I’ll get over my problem with procrastination………tomorrow
It’s a bit of a joke, isn’t it……..mañana….mañana….mañana………. don’t do today what can wait ‘til tomorrow………..blah blah blah……..kicking the can down the road……ha ha ha………..but really putting stuff off: procrastination, can have serious consequences for the organisation, the team and, most importantly for the procrastinator themselves.
I coach execs and senior managers and procrastination is a theme that recurs frequently in a number of different guises. See if either of these examples is familiar to you from the behaviour of some of your colleagues, or even from your own behaviour.
One of my clients, Brian, is Operations Director for a high street retailer. He’s been in retail all his life and he knows his stuff, but recently the numbers have not been good, and he has been put under a bit of pressure by his new CEO, who thinks Brian is letting things slip and is not quite on top of his game. The CEO himself has recently found out about a couple of fairly major issues that Brian should have kept him abreast of.
Chloe has been HR Director of a large government regulator for about six months, having come in from the private sector and was still coming to terms with her difficult portfolio when she told me that she had taken on responsibility for estates to add to HR, Learning & Development and Internal Communications. I was amazed when she was obviously still struggling with the labyrinthine nature of HR in the public sector.
Helping my clients develop insight into the psychological processes at work is the first step to developing a thorough understanding of what is going on and it turned out that Brian and Chloe were both suffering from different variations of procrastination.
Once Brian had considered his performance and his relationship with his new CEO in some depth, he was able to understand that he was putting off giving difficult news to his boss. Every morning when he made the decision to put off the “difficult” conversation for one more day he felt a sense of genuine euphoria. He had done it! He had put it off! It wasn’t going to debilitate him for another entire day, but as it got towards the end of the day anxiety crept back in, every day more powerful than the last, as the unspoken conversation loomed larger than the previous day until, just as he was ready to go home, it was back at the top of the “to do” list, making him feel ashamed and angry, until the following morning, when he enjoyed the very short term delight of putting it off again.
Chloe soon started to understand what was going on. By showing willing, by being a good corporate citizen, she was hoping for appreciation from her boss so that he would be less concerned about her struggle with her core portfolio and, by spreading the awfulness more thinly, she might not get called out on any of it.
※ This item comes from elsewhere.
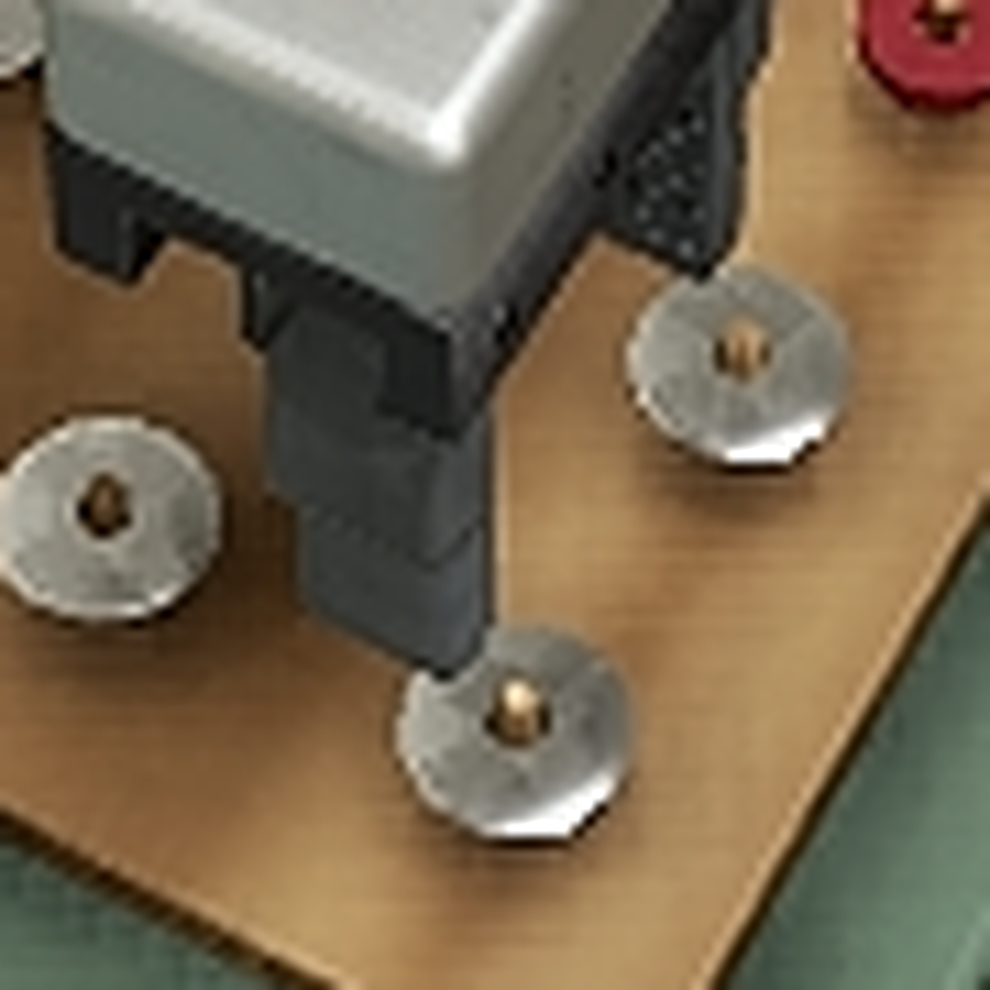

So, what to do? Well it may appear obvious to you, the reader, but genuinely changing behaviour, particularly within the very context which is making individuals procrastinate, is really challenging
Brian had to break the cycle. From any rational standpoint, it was obviously to his advantage to come clean as soon as possible get the pain over with, re-set his relationship with his CEO and get on. So, “cognitively” (ie in his thoughts), it was easy: be decisive and don’t let it happen again. But Brian had been behaving like this for years, so he needed, in every instance of impending procrastination, to do something very deliberate, like write down the “thoughts impeding action”, and match them in a parallel column with “thoughts promoting action” and then, very bravely and decisively, follow the promoting thoughts through to action, with a plan, which he had to follow precisely. And that is hard!
And Chloe? If she carried on like that the whole edifice was going to tumble, so now that she could see clearly what has been happening she had two choices: she either had to go back and tell her boss that taking on estates was a terrible mistake, or she draws up a plan of what can be realistically achieved across her entire portfolio, and seek some agreement. But again in this case, the cognitive insight is the easy bit. The “coming clean” and making fundamental changes to behaviour that has in some way protected her in the past, is very difficult.
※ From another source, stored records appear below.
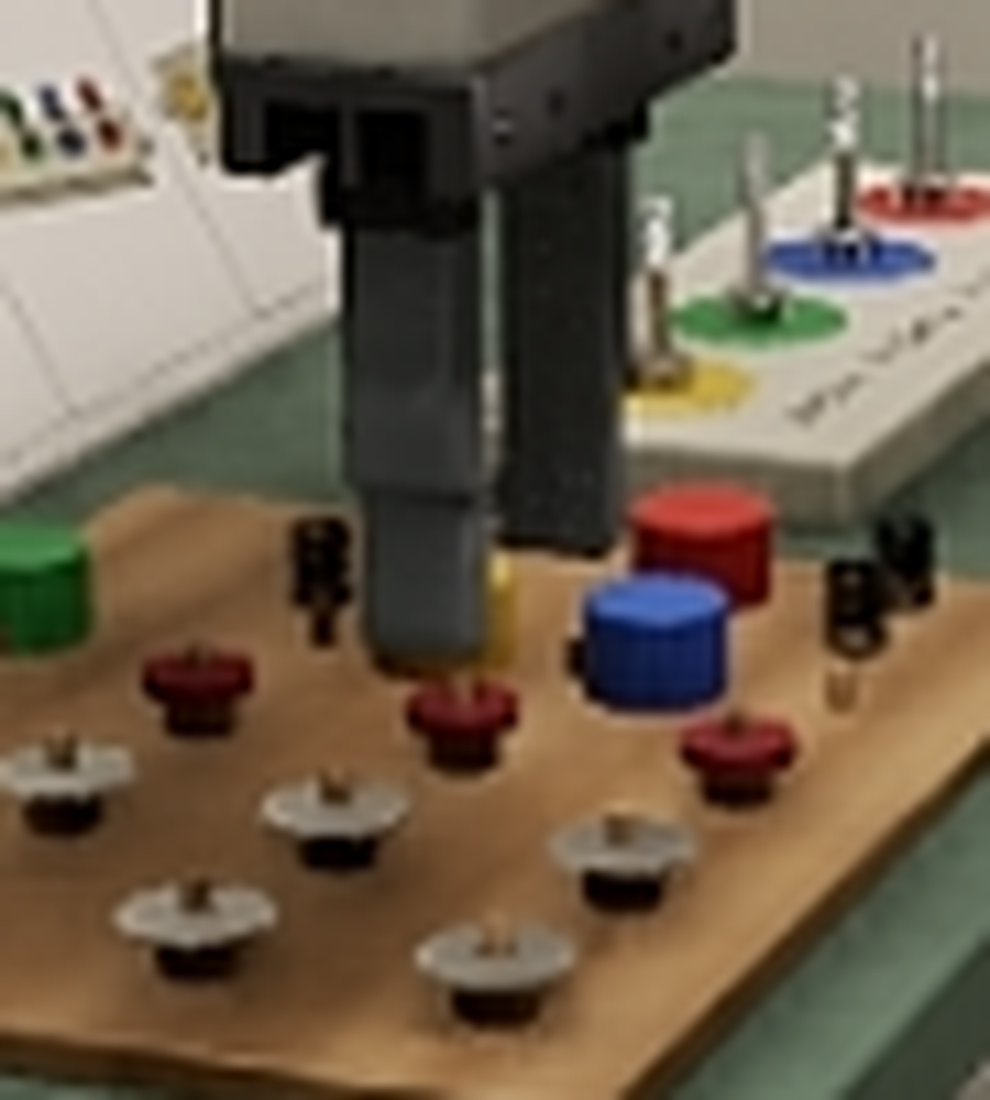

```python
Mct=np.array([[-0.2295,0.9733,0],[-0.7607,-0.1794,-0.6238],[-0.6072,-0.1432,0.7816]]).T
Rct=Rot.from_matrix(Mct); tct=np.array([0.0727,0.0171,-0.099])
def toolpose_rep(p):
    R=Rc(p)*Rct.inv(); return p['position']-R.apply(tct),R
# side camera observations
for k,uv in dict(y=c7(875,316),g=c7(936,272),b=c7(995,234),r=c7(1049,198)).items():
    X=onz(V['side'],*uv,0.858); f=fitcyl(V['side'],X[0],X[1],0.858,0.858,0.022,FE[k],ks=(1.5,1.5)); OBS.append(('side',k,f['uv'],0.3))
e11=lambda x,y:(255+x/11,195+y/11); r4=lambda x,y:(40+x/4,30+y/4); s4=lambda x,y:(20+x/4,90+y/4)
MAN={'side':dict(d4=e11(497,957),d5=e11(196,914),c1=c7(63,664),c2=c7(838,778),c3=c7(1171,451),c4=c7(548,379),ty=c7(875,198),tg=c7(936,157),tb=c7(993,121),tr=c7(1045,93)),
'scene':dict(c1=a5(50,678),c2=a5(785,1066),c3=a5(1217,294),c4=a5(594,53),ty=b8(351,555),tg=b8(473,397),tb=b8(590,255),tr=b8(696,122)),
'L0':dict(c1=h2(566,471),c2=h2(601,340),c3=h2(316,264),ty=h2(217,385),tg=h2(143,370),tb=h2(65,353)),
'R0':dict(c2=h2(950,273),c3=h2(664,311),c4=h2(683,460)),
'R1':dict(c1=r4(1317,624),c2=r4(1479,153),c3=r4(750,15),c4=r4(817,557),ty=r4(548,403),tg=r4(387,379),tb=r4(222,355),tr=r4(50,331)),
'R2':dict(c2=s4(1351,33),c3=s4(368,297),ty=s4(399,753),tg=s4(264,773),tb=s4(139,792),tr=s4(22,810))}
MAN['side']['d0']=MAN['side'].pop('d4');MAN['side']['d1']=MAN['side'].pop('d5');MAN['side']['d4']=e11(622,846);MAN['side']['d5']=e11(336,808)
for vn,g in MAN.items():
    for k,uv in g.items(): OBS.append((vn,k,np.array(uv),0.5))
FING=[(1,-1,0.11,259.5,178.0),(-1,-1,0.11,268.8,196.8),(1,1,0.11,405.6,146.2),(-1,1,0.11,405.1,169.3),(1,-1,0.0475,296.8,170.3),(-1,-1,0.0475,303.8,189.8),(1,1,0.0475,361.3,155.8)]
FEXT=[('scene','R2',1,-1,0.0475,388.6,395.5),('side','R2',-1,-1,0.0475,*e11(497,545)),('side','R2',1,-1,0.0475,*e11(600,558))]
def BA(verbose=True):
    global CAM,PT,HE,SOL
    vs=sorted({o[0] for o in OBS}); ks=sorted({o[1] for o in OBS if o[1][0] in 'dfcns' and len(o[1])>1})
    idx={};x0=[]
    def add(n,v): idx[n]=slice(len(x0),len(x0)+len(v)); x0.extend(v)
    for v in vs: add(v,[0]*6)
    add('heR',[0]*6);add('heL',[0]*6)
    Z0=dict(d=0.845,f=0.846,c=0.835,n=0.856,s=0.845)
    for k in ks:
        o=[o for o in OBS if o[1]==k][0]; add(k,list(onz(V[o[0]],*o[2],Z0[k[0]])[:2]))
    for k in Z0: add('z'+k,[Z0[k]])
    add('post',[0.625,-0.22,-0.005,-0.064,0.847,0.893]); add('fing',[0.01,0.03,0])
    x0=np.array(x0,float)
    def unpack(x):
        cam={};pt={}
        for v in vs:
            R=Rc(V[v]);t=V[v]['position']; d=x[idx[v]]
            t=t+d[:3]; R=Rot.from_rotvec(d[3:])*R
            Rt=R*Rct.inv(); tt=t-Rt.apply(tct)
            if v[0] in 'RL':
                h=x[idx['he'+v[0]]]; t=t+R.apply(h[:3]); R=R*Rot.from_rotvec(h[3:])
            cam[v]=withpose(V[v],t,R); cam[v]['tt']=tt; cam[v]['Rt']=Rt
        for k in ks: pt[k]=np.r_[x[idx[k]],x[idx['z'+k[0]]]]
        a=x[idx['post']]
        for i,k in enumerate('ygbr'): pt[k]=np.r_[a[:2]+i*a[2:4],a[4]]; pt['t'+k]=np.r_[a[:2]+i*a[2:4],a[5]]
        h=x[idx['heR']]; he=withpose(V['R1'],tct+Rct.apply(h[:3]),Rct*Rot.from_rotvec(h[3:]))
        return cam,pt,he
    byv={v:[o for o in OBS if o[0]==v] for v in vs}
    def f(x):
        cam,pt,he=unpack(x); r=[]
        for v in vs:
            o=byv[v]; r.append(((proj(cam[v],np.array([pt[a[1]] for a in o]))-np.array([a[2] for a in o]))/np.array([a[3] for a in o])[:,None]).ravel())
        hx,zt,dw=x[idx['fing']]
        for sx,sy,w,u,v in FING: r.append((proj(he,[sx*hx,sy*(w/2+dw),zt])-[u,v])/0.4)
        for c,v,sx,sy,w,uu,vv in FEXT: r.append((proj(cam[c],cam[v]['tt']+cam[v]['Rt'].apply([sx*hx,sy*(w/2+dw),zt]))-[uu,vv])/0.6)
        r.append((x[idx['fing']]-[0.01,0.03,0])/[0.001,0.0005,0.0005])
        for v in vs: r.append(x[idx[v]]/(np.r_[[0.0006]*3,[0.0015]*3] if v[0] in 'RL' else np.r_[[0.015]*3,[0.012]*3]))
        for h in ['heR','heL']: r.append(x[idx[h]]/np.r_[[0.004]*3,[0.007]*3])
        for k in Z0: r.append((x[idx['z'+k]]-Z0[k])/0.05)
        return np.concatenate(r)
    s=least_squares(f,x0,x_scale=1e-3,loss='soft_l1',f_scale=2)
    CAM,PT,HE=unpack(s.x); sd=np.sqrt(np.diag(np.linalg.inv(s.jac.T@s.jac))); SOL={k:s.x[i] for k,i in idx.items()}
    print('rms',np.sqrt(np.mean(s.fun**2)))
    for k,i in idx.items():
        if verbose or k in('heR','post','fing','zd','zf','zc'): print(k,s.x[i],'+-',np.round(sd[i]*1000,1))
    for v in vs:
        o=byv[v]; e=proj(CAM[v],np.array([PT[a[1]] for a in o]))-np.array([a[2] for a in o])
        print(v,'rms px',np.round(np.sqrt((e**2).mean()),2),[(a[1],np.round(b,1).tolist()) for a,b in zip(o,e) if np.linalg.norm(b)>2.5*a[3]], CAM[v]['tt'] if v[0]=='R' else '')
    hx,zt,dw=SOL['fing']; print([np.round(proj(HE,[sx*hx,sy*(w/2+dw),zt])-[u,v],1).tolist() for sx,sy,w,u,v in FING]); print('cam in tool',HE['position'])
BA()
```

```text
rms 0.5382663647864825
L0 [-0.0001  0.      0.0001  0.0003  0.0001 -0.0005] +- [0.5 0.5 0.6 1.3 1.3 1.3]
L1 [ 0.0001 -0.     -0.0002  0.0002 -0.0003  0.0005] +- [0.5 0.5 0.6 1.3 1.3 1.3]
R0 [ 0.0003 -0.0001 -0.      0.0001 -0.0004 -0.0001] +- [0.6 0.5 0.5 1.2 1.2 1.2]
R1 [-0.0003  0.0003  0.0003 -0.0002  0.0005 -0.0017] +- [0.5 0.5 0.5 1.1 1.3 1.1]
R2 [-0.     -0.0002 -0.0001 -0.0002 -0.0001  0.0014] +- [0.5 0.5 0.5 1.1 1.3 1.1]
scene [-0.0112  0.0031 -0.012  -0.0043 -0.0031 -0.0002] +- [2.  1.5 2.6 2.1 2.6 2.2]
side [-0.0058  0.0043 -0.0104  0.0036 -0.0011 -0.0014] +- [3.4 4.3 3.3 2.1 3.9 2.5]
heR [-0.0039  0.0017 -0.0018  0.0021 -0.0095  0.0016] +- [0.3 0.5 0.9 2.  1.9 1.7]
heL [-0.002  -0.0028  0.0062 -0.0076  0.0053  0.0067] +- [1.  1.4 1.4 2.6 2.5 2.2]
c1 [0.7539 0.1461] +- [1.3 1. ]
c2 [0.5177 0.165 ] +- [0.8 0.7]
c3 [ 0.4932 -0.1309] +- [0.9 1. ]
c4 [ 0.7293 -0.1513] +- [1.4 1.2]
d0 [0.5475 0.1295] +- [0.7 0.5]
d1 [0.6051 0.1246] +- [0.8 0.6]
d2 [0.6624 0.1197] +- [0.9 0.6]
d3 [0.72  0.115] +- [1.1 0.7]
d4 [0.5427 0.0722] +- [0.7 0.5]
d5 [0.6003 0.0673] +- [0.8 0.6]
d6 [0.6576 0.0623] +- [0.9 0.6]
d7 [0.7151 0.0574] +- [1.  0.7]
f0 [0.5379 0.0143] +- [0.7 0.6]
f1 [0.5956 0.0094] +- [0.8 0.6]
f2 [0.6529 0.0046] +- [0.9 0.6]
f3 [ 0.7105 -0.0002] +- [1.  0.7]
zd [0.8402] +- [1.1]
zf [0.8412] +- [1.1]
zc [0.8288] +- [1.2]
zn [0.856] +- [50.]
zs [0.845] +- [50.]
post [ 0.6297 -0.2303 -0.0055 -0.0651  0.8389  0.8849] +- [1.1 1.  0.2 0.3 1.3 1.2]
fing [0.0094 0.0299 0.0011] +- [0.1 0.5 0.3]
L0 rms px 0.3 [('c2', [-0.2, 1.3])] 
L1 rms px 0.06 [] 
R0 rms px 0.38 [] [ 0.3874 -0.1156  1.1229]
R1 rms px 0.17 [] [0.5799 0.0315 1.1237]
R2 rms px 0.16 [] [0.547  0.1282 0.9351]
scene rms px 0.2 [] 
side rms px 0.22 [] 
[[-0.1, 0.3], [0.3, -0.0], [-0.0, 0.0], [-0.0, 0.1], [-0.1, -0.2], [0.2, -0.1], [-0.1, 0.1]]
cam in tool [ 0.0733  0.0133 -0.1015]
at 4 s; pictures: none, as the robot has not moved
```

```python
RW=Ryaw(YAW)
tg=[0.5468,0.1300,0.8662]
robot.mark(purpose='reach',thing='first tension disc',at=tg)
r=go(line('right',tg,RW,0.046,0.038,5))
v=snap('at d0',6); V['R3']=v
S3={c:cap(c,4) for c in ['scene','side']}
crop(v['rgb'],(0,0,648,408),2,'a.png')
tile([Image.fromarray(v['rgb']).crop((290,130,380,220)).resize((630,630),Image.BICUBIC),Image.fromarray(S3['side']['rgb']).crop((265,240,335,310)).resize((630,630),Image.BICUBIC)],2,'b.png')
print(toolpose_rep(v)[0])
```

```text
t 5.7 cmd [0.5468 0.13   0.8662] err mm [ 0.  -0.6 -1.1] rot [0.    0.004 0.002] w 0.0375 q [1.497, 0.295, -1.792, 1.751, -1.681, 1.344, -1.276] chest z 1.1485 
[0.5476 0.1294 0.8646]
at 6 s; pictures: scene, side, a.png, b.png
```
In both cases (as in all cases of procrastination) the first step is to really understand, on a psychological level, what is going on; the second step is to develop an achievable plan to overcome the current procrastination, and the third step is to implement the plan, which is by far the most difficult as it entails confronting one’s procrastinating behaviour with the very people who were causing you to procrastinate in the first place! The fourth is to spot the warning signs in the future, in order to stop being a procrastinator!
Finally, I do think a distinction needs to be made between “last minute crammers”, and you know who you are: those people who are stimulated by a deadline and do their best work up against it, and genuine procrastinators, who are fearful of the task, put it off, and then do a very bad last minute job. The former need to be understood and supported; the latter need help!
There are some broader themes here too.
• Someone who has a good relationship with their boss and their peers is more likely to be able to give and take bad news and respond constructively
• Someone who is confident in their role will be able to take decisive action without worrying too much whether it is right or wrong.
• Someone with a strong support network outside the workplace is less likely to linger over decision-making
And, of course, some procrastination is good; no job should be rushed at, and reflection, consultation and deliberation are all to be encouraged. Allowing all of that to linger and hang around and fester and end up becoming procrastination is, well…not good!